Fiberglass was a revelation for the boating industry. Prior to this, boats were made of wood, metal, or ferrocement. All had drawbacks. Metal rusts; wood rots and leaks; and ferrocement is tricky to work with (and suffers from an unfair reputation in the States, affecting resale value).
Fiberglass is basically a woven mat of plastics and glass fibers, combined with a resin or hardening agent. While it can develop blisters, and if improperly constructed can take on water through its outer skin, fiberglass quickly became the standard material for recreational boating due to the cost, weight, strength, and ease of construction. Since it conforms to any mold, boat builders were able to make hulls with sweeping curves and fewer of the joints found on wooden boats and sharp angles found on steel and aluminum boats. It’s also easy to repair fiberglass.

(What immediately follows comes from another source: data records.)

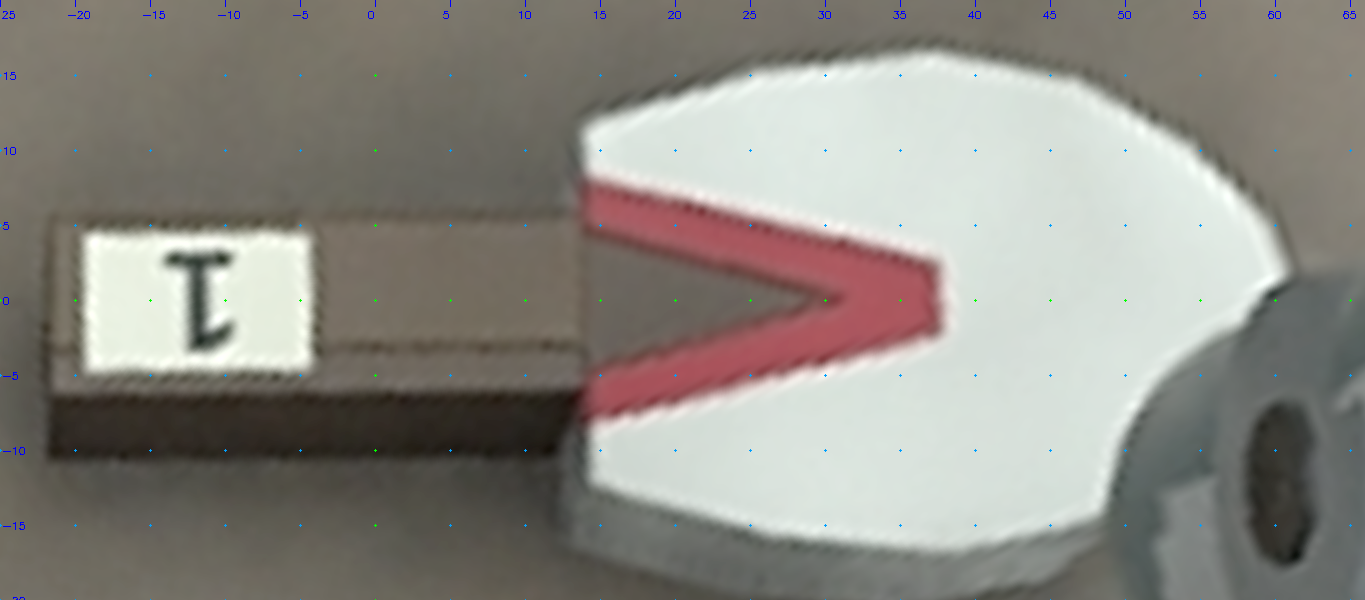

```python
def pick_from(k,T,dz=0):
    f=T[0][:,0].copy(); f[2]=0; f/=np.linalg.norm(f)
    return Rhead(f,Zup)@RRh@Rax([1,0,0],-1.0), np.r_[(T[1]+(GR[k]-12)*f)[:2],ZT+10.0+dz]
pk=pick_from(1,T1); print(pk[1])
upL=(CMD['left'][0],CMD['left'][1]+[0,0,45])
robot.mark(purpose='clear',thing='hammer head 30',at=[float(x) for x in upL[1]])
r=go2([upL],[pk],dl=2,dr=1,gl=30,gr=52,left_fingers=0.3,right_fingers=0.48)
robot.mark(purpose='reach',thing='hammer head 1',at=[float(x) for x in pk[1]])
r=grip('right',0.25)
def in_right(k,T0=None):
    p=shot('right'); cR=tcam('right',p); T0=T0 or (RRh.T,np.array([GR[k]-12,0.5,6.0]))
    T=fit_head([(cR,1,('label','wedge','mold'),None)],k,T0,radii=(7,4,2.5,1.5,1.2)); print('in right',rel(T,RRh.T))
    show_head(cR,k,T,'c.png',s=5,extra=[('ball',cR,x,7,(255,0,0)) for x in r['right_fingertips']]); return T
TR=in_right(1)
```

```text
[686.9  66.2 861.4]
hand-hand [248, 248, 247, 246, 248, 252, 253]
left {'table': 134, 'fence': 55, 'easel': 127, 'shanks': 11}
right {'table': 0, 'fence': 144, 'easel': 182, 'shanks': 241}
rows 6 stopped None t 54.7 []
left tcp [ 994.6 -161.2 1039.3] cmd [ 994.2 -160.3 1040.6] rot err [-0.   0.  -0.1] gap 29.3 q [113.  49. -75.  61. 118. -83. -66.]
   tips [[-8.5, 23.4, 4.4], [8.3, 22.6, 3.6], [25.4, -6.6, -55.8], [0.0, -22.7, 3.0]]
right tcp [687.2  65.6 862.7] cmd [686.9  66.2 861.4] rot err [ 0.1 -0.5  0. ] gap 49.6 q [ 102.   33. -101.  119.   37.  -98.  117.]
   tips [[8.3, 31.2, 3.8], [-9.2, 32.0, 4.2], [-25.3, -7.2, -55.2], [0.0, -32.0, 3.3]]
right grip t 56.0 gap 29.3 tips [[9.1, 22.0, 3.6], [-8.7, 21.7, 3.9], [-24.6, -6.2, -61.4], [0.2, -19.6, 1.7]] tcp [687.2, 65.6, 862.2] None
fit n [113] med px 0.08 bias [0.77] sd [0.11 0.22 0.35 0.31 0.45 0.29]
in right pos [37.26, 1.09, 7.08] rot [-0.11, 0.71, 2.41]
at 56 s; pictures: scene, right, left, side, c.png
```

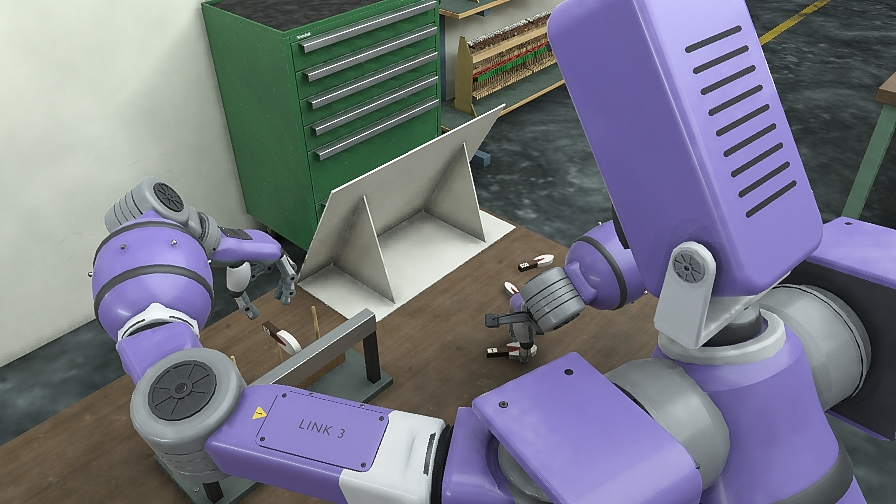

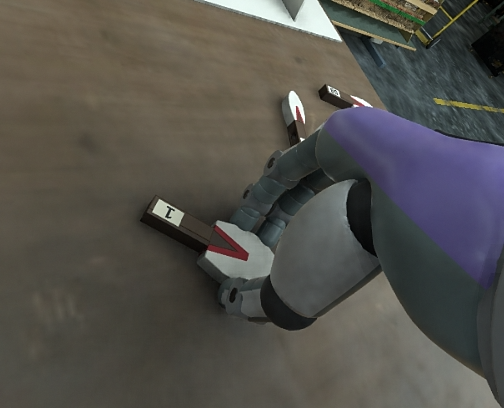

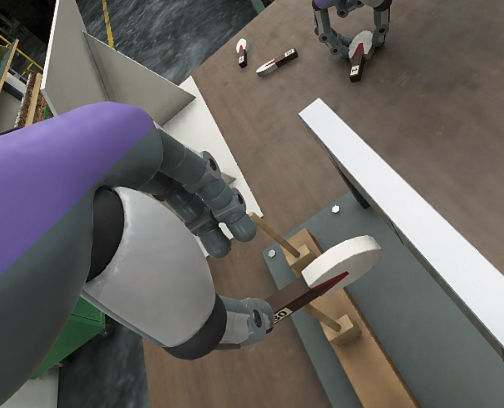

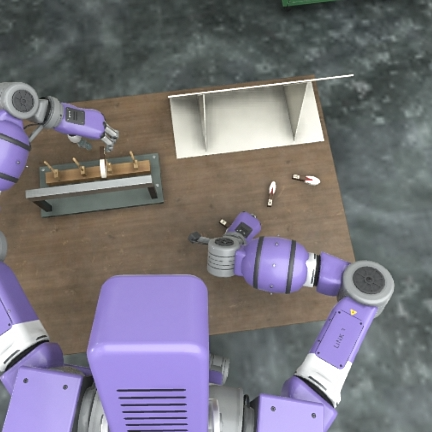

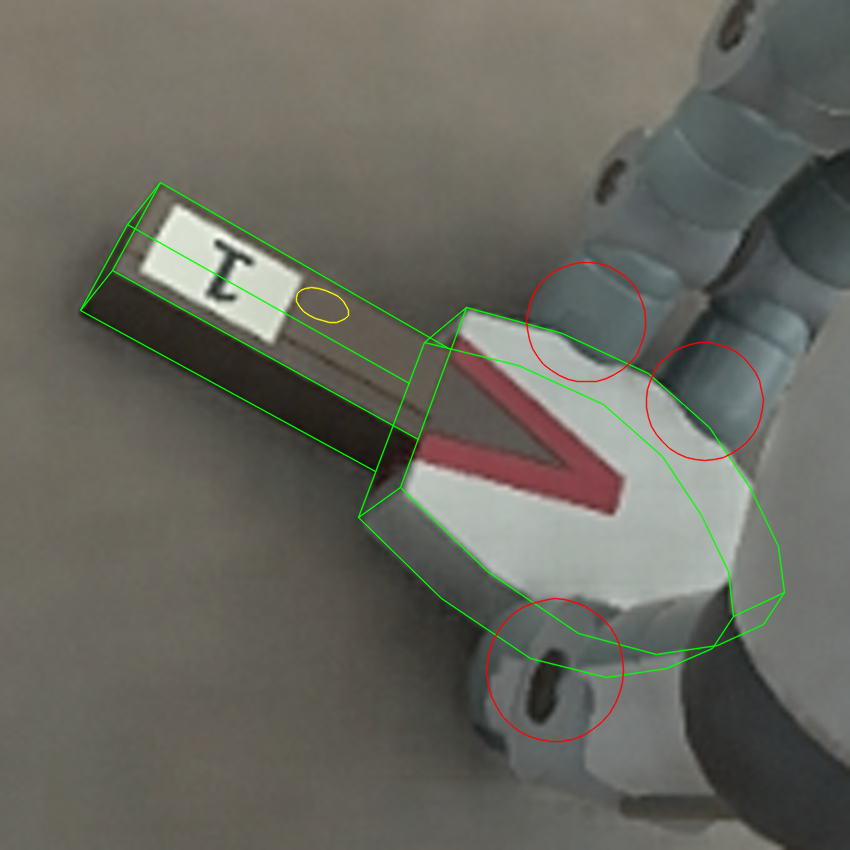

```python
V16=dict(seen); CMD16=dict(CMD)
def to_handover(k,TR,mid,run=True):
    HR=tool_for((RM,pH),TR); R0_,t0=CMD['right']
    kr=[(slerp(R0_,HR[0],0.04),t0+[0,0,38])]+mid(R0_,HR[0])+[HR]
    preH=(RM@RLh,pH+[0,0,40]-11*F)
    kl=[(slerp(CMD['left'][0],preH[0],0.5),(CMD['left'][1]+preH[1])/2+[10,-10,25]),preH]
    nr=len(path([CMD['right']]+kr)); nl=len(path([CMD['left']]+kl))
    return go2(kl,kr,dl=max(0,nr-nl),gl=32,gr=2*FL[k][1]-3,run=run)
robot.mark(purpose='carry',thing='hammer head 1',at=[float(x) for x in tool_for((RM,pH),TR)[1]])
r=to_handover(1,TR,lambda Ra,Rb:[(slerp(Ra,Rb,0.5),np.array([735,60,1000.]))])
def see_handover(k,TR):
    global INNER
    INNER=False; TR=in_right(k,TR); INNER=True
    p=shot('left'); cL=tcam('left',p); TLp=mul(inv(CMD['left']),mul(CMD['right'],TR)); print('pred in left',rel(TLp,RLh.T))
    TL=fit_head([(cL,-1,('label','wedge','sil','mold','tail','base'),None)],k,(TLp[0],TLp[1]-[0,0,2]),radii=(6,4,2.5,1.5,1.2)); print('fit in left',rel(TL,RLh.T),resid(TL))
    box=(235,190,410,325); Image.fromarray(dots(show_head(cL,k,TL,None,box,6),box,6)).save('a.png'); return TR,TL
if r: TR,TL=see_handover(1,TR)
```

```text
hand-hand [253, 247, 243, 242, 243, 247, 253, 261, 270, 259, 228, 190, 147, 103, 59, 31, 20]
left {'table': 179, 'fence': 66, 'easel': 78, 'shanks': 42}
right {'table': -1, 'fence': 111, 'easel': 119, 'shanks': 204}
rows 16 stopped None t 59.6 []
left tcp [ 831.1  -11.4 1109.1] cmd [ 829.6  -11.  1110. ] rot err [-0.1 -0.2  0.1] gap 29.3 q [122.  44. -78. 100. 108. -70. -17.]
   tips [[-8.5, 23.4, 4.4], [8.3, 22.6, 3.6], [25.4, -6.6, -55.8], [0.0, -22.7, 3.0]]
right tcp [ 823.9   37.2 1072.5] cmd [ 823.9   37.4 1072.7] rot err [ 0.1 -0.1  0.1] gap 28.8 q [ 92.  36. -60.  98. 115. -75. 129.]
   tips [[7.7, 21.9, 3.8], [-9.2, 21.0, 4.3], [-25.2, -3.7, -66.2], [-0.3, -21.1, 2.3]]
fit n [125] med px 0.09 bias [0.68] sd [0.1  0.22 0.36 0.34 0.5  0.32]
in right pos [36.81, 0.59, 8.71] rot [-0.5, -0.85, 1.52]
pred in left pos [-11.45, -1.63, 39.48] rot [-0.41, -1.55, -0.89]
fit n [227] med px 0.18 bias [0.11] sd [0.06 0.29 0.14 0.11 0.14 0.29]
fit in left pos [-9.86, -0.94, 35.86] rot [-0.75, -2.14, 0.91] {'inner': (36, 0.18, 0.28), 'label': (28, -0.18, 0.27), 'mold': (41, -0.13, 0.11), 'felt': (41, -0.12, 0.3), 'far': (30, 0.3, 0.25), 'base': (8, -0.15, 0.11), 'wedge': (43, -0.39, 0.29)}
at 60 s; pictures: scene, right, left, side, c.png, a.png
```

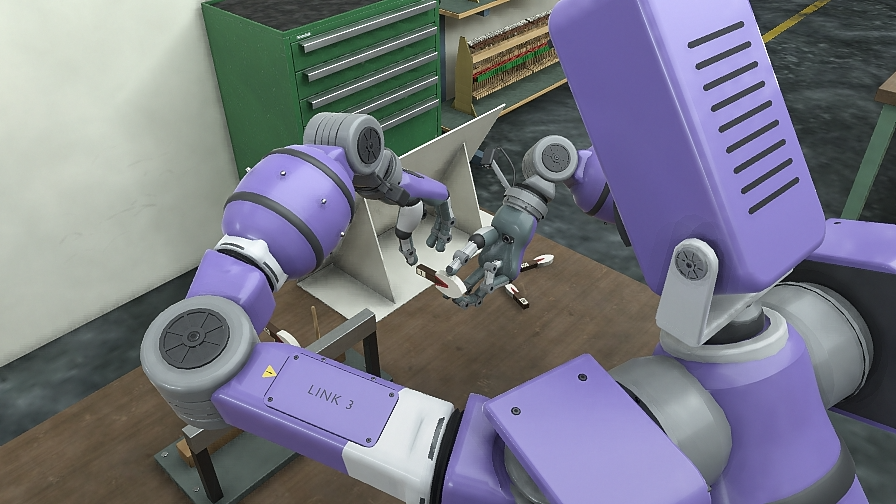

Fiberglass does have its drawbacks. It can be messy to work with. My last boat had delamination issues in the deck, which meant cutting away the headliner in the bow, digging out all the rotted balsa core, and laying up new glass to strengthen the deck. It was only one of many ugly projects with fiberglass over the years. The resin gets all over you, smells awful (you need to wear a mask while working with it), and the rove and matting material is itchy like fiberglass insulation. You’re basically getting cut up in thousands of microscopic ways.
Even worse, you have to use a lot of resin to make sure you soak all the matting, and you never get it completely soaked. While cutting through glass over the years, I’ve often run into dry matting that never saw a touch of resin. That’s a weak spot. In other places, resin is pooled, and this excess is both waste and extra weight—resin provides little strength on its own.
Enter vacuum infusion, a relatively new process employed by many of the top boat builders today. It’s how Wayfinder’s hull is being built. Here are some pics of the process in action, with my amature commentary sprinkled in.
Here you can see the dry fiberglass material laid up in the female hull mold. The entire hull of the catamaran (you’re only seeing the starboard hull here) as well as the deck that bridges them together, is laid up in a single mold. So there are no joints. This makes for a very strong construction. Not many large cat builders today are doing resin infusion and 2-piece construction like this. It’s one of the reasons the St. Francis 50 is both strong and light (which means both safe and swift).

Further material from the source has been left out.